Split NVE If there is a need for hosts to send and receive options in a split NVE case , this is possible using any of the existing extensible encapsulations (GPE with NSH, GUE, or Geneve) by defining a way to carry those over other transports. An NSH can already be used over different transports. If this is needed with other encapsulations, it can be done by defining an Ethertype so that it can be carried over Ethernet and IEEE Std 802.1Q . If there is a need to carry other encapsulations over MPLS, it would require an EVPN control plane to signal that other encapsulation headers and options will be present in front of the Layer 2 (L2) packet. The VNI can be ignored in the header, and the MPLS label will be the one used to identify the EVPN L2 instance.

Larger VNI Considerations Whether we should make the VNI 32 bits or larger was one of the topics considered. The benefit of a 24-bit VNI would be to avoid unnecessary changes with existing proposals and implementations that are almost all, if not all, using a 24-bit VNI. If we need a larger VNI, perhaps for a telemetry case, an extension can be used to support that.

Recommendations The Design Team reported that Geneve was most suitable as a starting point for a proposed standard for network virtualization, for the following reasons given below. This conclusion was supported by the NVO3 Working Group.

1. On whether the VNI should be in the base header or in an extension header and whether it should be a 24-bit or 32-bit field (see ), it was agreed that the VNI is critical information for network virtualization and MUST be present in all packets. It was also agreed that a 24-bit VNI, which is supported by Geneve, matches the existing widely used encapsulation formats, i.e., VXLAN and Network Virtualization Using Generic Routing Encapsulation (NVGRE) , and hence is more suitable to use going forward.
2. The Geneve header has the total options length, which allows skipping over the options for NIC offload operations and transit devices to view flow information in the inner payload.
3. The option of using an NSH with VXLAN-GPE was considered, but given that an NSH is targeted at service chaining and contains service chaining information, it is less suitable for the network virtualization use case. The other downside of VXLAN-GPE was the lack of a header length in VXLAN-GPE, which makes skipping over the headers to process inner payloads more difficult. A total options length is present in Geneve. It is not possible to skip any options in the middle with VXLAN-GPE. In principle, a split between a base header and a header with options is interesting (whether that options header is an NSH or some new header without ties to a service path). Whether it would make sense to either use an NSH for this or define a new NVO3 options header was explored.
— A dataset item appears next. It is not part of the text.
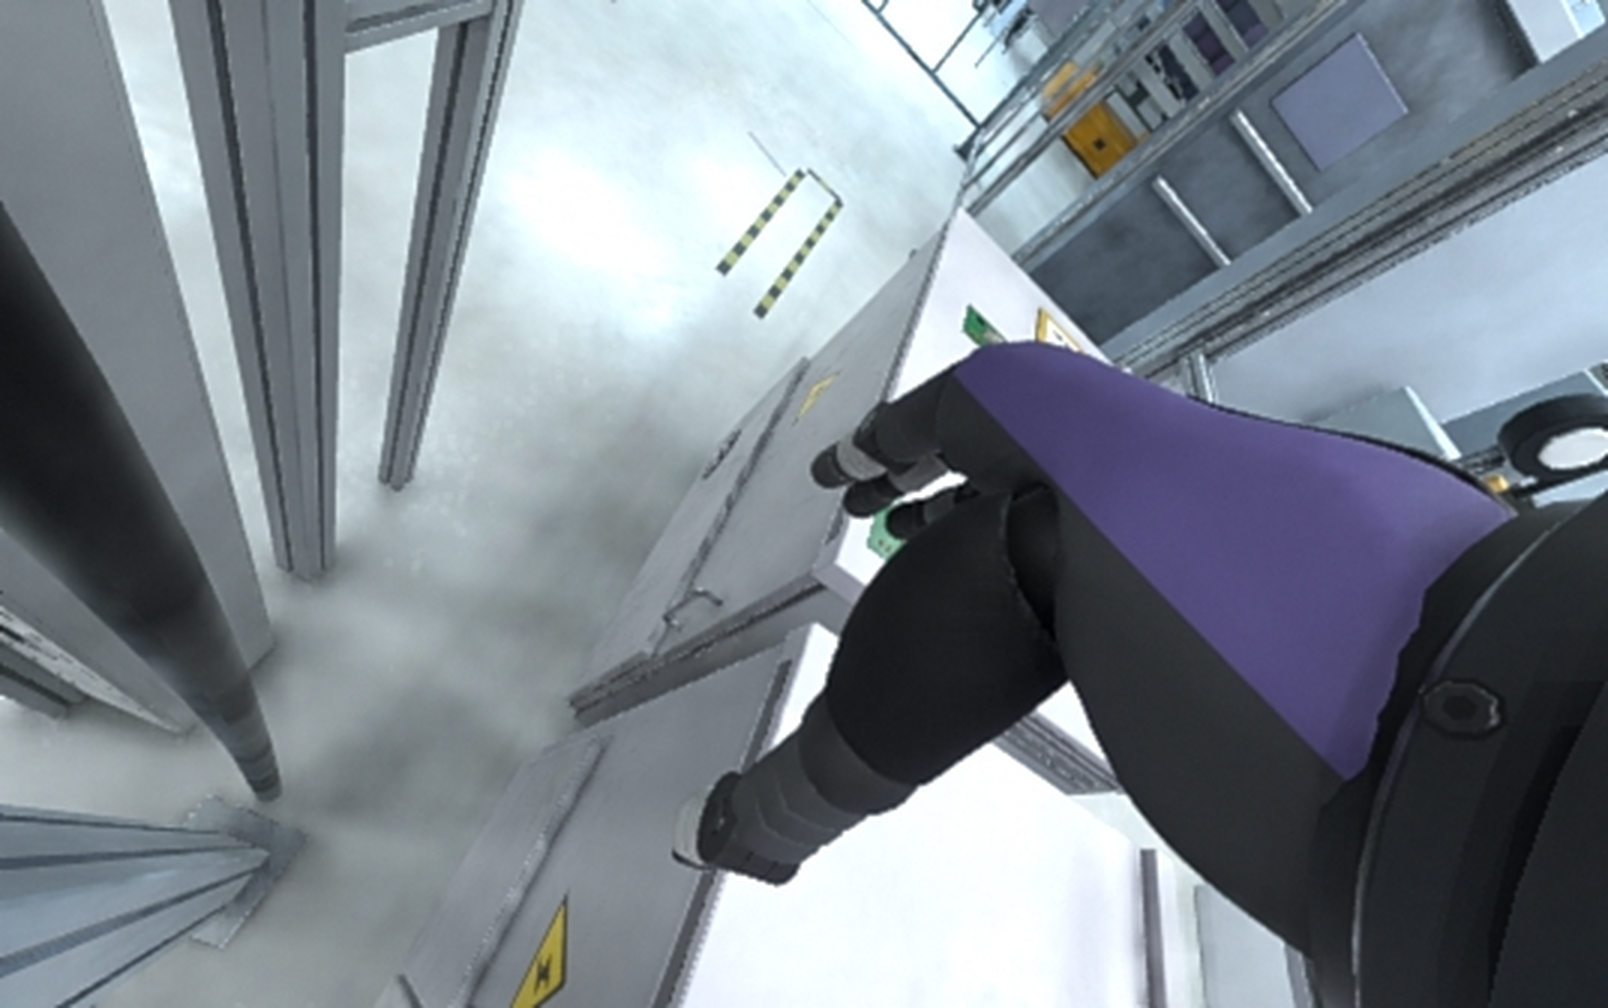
However, this makes it slightly harder to find the inner payload since the Length field is not in the NVO3 header itself. Thus, one more field would have to be extracted to compute the start of the inner payload. Also, if the experience with IPv6 extension headers is a guide, there would be a risk that key pieces of hardware might not implement the options header, resulting in future calls to deprecate its use. Making the options part of the base NVO3 header has less of those issues. Even though the implementation of any particular option can't be predicted ahead of time, the option mechanism and ability to skip the options is likely to be broadly implemented.
4. The TLV style and bit field style of extension mechanisms were compared. It was deemed that parsing either TLVs or bit fields is expensive, and while bit fields may be simpler to parse, they are also more restrictive and require guessing which extensions will be widely implemented in order to get early bit assignments. Given that half the bits are already assigned in GUE, a widely deployed extension may appear in a flag extension, and this will require extra processing to dig the flag from the flag extension and then look for the extension itself. Also, bit fields are not flexible enough to address the requirements from OAM, telemetry, and security extensions for variable-length options and different subtypes of the same option. While TLVs are more flexible, a control plane can restrict the number of option TLVs as well as the order and size of the TLVs to limit this flexibility and make the TLVs simpler for a data plane implementation to handle.
5. The multi-vendor NVE case was briefly discussed, as was the need to allow vendors to put their own extensions in the NVE header. This is possible with TLVs.
6. It was agreed that the C bit (Critical bit) in Geneve is helpful. This bit indicates that the header includes options that must be parsed, or else the packet must be discarded. The bit allows a receiver NVE to easily decide whether or not to process options (such as a UUID-based packet trace) and decide how an optional extension can be ignored. Thus, a Critical bit makes it easy for the NVE to skip over the options not marked with such a bit. Thus, the C bit should remain as defined in Geneve.
7. There are already some extensions of varying sizes that are being discussed (see ). By using Geneve options, it is possible to get in-band parameters like switch id, ingress port, egress port, internal delay, and queue size using TLV extensions for telemetry purposes from switches. It is also possible to add security extension TLVs like HMAC and DTLS/IPsec (see and , respectively) to authenticate the Geneve packet header and secure the Geneve packet payload by software or hardware tunnel endpoints. A Group-Based Policy extension TLV can be carried as well.
8. There are already implementations of Geneve options deployed in production networks. There is new hardware supporting Geneve TLV parsing as well. In addition, an In-band Telemetry (INT) specification is being developed by P4.org that illustrates the option of INT metadata carried over Geneve. Open Virtual Network (OVN) and Open vSwitch (OVS) have also defined one or more option TLVs for Geneve.
9. Usage requirements (see ) have been addressed while also considering requirements and implementations in general (including those for software and hardware).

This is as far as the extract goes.